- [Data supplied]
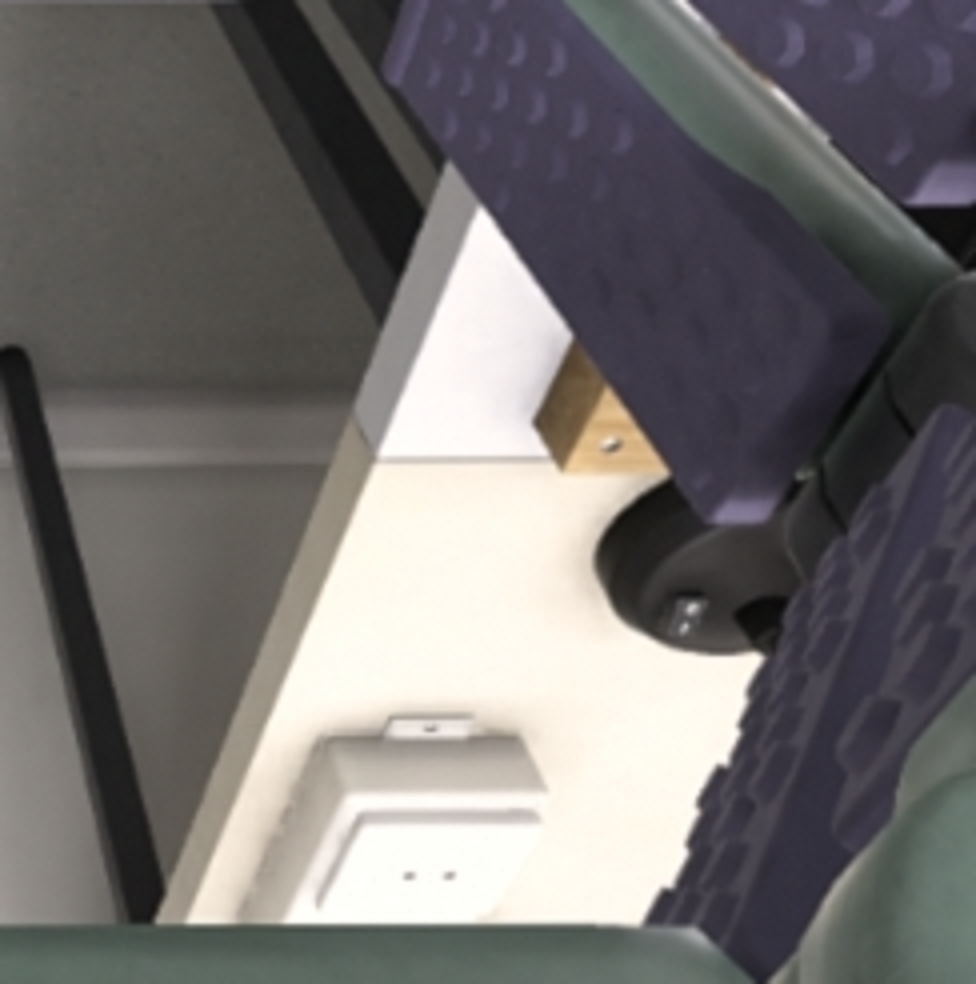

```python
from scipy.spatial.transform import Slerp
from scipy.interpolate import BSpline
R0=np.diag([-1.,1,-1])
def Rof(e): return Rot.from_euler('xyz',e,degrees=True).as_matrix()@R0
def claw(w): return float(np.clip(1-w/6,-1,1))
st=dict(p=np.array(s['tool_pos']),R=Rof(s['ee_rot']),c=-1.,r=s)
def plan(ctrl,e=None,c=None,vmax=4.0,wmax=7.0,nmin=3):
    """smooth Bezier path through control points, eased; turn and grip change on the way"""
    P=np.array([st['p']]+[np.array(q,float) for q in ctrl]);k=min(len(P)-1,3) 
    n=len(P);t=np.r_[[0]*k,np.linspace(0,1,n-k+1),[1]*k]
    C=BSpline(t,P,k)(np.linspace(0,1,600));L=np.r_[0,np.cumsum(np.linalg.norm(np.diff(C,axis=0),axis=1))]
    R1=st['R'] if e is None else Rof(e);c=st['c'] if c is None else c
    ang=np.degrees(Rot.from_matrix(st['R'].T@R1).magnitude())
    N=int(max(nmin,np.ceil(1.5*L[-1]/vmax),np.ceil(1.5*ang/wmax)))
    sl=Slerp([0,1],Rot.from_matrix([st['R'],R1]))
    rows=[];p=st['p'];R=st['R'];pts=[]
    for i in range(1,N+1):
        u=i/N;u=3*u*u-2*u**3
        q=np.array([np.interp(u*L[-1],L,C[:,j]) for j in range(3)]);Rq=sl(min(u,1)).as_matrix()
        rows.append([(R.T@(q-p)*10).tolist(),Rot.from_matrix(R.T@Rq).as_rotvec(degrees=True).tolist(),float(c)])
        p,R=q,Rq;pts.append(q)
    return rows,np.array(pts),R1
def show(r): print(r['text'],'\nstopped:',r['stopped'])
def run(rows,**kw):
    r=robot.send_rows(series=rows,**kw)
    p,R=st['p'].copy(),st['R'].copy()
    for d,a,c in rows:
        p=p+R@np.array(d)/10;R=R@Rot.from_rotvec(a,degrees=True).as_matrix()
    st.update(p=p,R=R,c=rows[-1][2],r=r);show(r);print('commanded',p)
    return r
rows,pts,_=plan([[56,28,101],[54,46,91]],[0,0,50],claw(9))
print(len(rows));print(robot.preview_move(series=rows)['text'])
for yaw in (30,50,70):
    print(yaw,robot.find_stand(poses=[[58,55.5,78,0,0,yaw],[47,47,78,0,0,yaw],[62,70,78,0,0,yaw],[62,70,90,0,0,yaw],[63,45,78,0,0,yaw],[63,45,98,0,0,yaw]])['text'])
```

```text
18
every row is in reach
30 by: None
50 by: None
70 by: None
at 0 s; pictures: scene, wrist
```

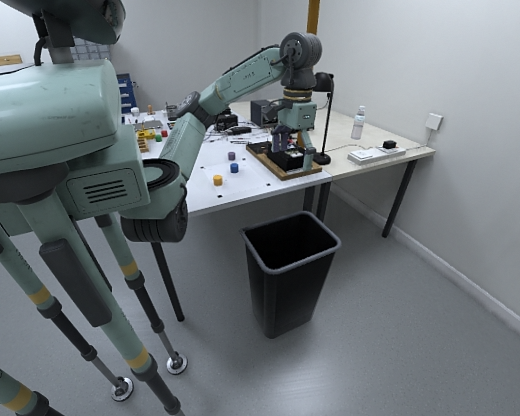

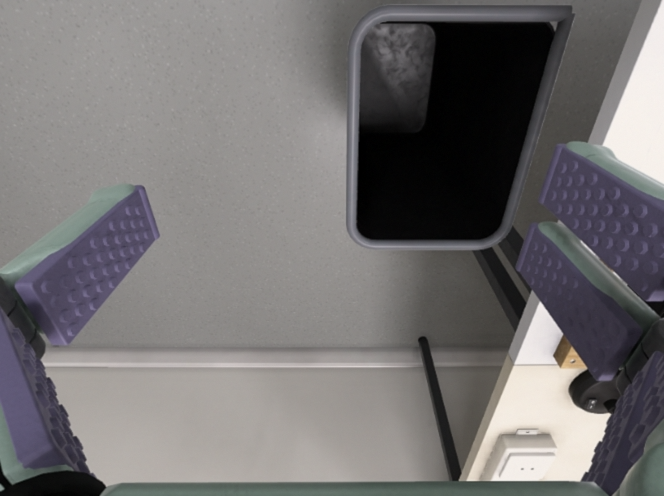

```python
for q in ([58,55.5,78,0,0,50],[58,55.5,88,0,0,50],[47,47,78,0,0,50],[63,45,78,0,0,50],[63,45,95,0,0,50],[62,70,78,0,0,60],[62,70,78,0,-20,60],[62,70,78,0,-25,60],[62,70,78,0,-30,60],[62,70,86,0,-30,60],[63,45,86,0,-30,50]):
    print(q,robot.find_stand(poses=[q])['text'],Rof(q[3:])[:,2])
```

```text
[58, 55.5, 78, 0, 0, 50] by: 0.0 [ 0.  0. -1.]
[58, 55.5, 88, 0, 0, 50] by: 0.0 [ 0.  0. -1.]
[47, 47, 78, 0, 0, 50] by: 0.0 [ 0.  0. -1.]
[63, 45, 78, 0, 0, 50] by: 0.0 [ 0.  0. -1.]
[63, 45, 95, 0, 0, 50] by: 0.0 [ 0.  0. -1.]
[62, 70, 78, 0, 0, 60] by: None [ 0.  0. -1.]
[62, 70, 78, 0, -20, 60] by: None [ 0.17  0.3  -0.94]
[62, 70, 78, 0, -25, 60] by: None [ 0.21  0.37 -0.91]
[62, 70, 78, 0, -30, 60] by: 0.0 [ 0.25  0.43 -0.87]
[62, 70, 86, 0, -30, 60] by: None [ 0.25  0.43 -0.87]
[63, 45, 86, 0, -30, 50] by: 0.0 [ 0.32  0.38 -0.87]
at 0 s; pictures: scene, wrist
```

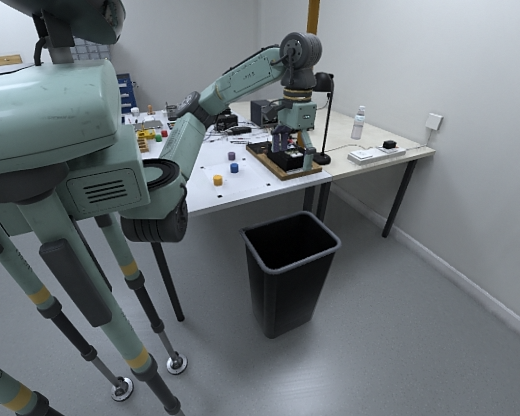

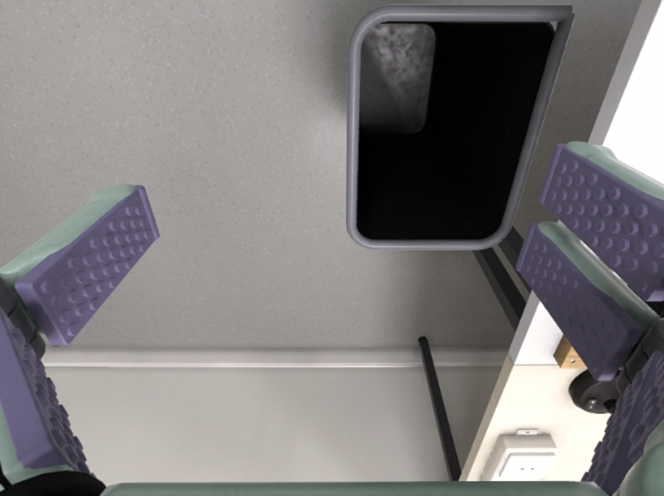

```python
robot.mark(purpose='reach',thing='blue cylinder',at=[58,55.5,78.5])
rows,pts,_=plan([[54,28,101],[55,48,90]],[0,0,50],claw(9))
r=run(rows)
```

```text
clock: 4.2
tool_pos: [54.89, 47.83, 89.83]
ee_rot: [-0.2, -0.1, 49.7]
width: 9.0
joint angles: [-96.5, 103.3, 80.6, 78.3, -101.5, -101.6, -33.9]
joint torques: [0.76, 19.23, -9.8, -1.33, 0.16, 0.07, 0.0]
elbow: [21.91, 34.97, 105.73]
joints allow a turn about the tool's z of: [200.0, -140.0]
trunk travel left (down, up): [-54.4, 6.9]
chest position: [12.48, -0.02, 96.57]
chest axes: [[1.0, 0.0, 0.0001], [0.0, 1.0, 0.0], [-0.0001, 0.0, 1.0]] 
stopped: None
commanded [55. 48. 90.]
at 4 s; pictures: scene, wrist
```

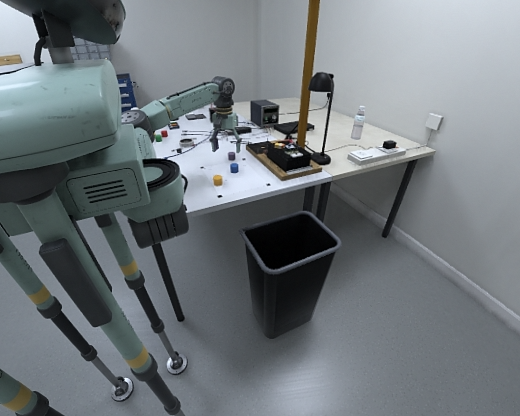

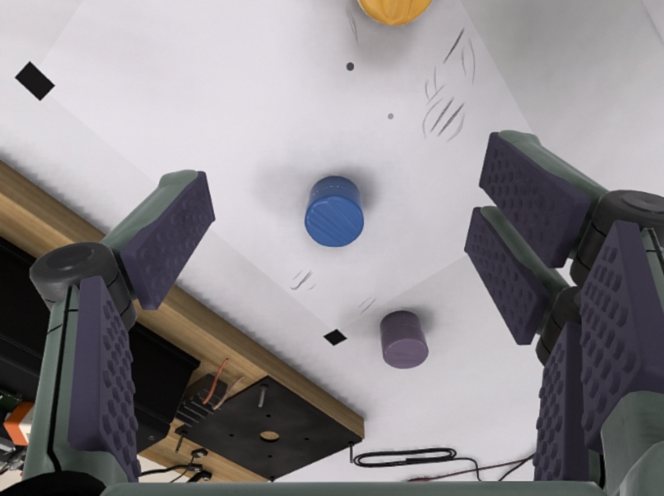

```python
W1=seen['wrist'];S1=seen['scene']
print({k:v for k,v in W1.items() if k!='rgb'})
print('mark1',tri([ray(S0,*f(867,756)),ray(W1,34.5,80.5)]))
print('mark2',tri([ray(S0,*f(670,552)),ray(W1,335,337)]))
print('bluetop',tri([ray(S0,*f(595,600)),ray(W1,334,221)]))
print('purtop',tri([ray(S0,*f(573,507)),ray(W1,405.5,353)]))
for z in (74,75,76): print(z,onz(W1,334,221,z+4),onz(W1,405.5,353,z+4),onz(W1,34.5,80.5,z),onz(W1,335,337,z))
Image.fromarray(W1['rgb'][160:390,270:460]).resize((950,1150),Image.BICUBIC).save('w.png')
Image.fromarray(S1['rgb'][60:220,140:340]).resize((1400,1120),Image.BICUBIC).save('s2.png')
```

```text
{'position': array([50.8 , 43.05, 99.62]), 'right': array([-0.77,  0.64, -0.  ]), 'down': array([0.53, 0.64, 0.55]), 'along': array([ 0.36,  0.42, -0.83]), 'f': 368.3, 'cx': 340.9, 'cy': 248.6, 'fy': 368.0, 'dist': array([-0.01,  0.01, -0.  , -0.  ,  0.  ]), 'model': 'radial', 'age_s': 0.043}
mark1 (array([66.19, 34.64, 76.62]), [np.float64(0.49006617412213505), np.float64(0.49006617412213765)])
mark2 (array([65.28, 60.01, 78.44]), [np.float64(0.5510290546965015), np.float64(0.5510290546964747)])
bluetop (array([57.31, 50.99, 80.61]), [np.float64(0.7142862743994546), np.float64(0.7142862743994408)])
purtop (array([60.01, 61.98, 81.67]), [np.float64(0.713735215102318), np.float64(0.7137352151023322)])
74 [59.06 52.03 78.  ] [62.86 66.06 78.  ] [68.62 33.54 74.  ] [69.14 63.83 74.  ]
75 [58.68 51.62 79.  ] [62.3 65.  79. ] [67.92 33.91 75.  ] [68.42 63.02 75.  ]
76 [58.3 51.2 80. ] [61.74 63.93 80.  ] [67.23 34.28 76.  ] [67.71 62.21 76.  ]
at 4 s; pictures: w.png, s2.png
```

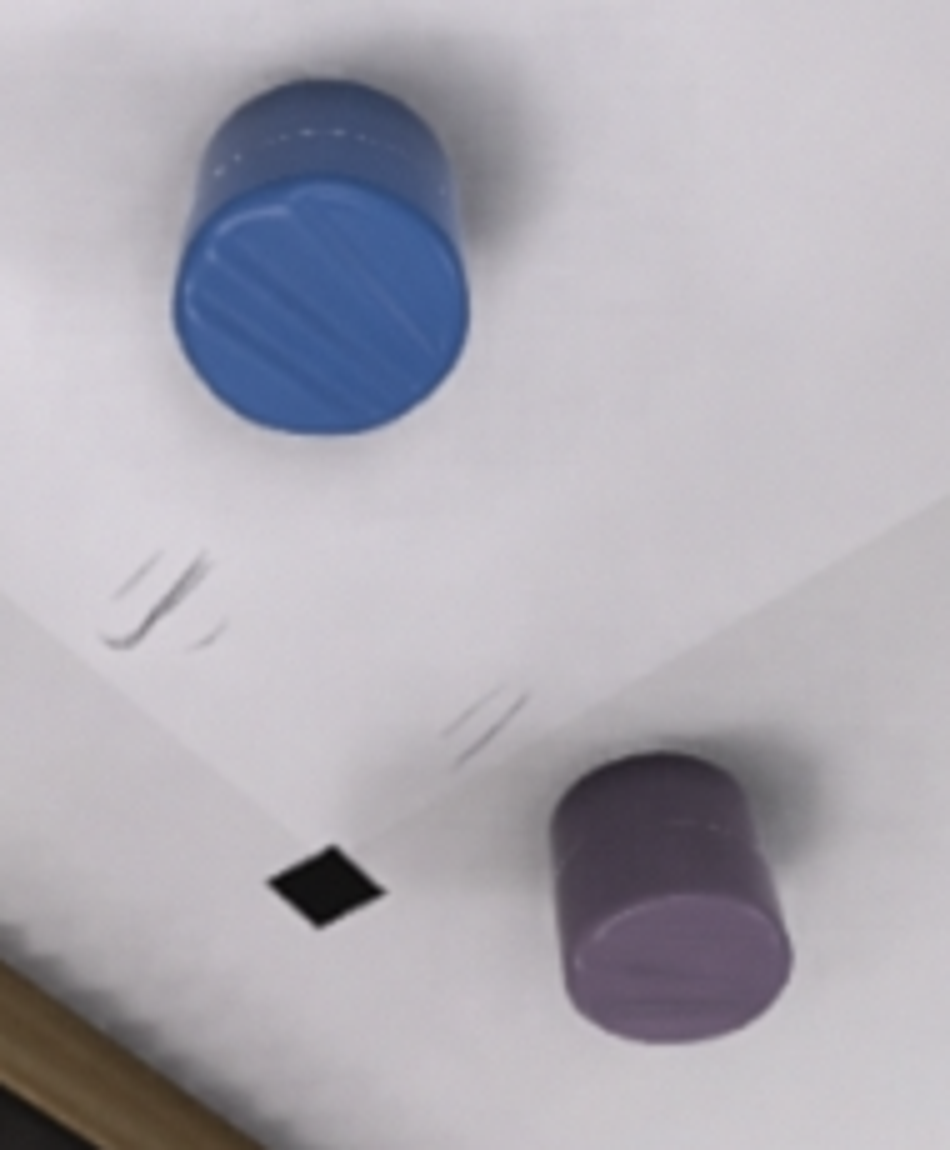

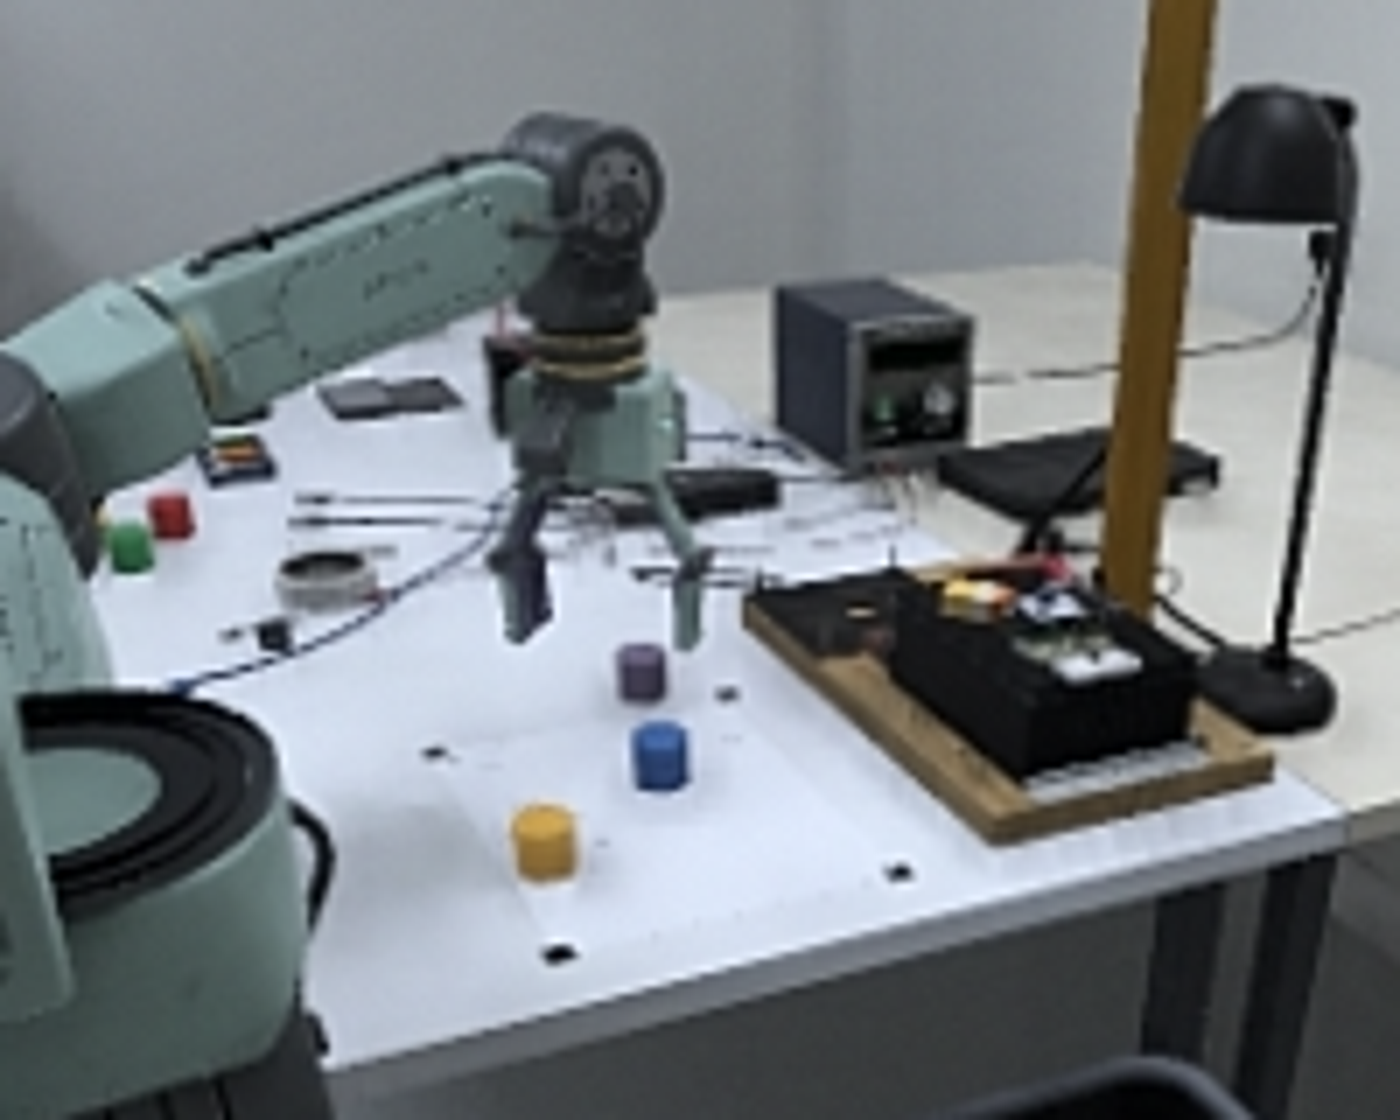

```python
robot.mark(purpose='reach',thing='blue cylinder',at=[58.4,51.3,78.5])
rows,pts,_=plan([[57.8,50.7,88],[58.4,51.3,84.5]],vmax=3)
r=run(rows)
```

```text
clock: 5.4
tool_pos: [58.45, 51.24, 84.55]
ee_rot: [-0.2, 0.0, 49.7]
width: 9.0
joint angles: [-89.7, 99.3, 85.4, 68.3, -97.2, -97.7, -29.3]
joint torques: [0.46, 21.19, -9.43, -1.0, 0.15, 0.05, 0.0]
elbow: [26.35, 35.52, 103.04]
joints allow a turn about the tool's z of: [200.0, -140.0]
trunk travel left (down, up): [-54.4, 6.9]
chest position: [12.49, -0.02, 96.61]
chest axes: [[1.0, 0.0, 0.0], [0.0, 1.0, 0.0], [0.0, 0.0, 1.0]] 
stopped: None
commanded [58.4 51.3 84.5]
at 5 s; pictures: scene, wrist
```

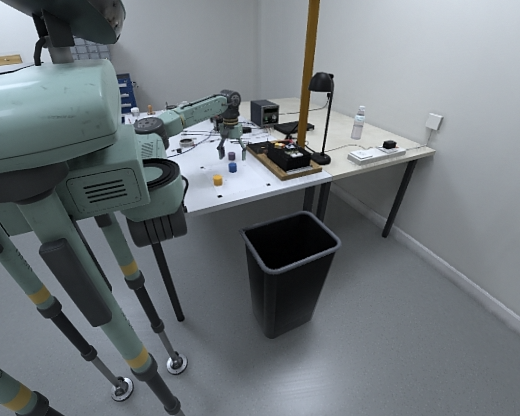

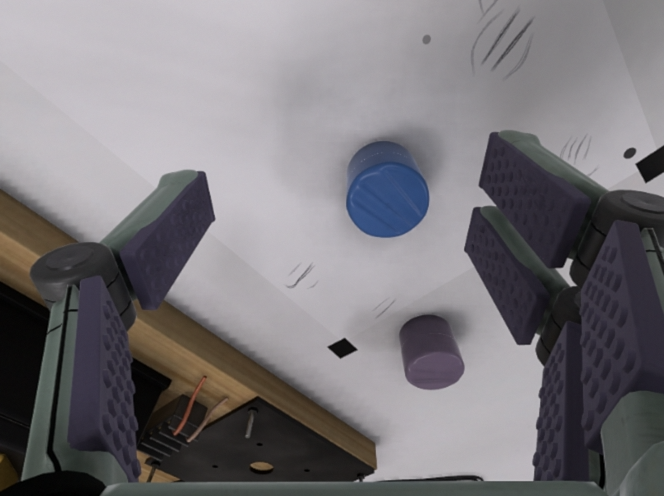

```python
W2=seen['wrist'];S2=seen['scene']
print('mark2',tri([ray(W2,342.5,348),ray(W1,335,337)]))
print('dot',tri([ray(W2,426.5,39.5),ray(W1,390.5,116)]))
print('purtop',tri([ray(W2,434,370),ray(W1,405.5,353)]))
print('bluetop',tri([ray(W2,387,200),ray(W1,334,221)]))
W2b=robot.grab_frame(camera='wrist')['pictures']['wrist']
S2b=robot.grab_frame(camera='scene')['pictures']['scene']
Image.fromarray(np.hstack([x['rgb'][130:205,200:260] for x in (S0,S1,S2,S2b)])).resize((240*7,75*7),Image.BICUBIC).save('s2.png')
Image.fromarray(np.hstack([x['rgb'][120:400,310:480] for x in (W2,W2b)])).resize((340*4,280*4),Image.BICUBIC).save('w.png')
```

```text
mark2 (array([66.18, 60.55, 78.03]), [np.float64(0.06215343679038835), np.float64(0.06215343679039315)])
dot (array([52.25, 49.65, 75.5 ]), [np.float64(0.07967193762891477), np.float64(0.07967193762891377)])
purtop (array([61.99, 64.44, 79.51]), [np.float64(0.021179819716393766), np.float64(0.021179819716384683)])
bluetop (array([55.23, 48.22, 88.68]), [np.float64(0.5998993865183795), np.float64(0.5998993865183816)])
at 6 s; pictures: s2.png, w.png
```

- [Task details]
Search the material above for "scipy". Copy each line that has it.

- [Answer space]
from scipy.spatial.transform import Slerp
from scipy.interpolate import BSpline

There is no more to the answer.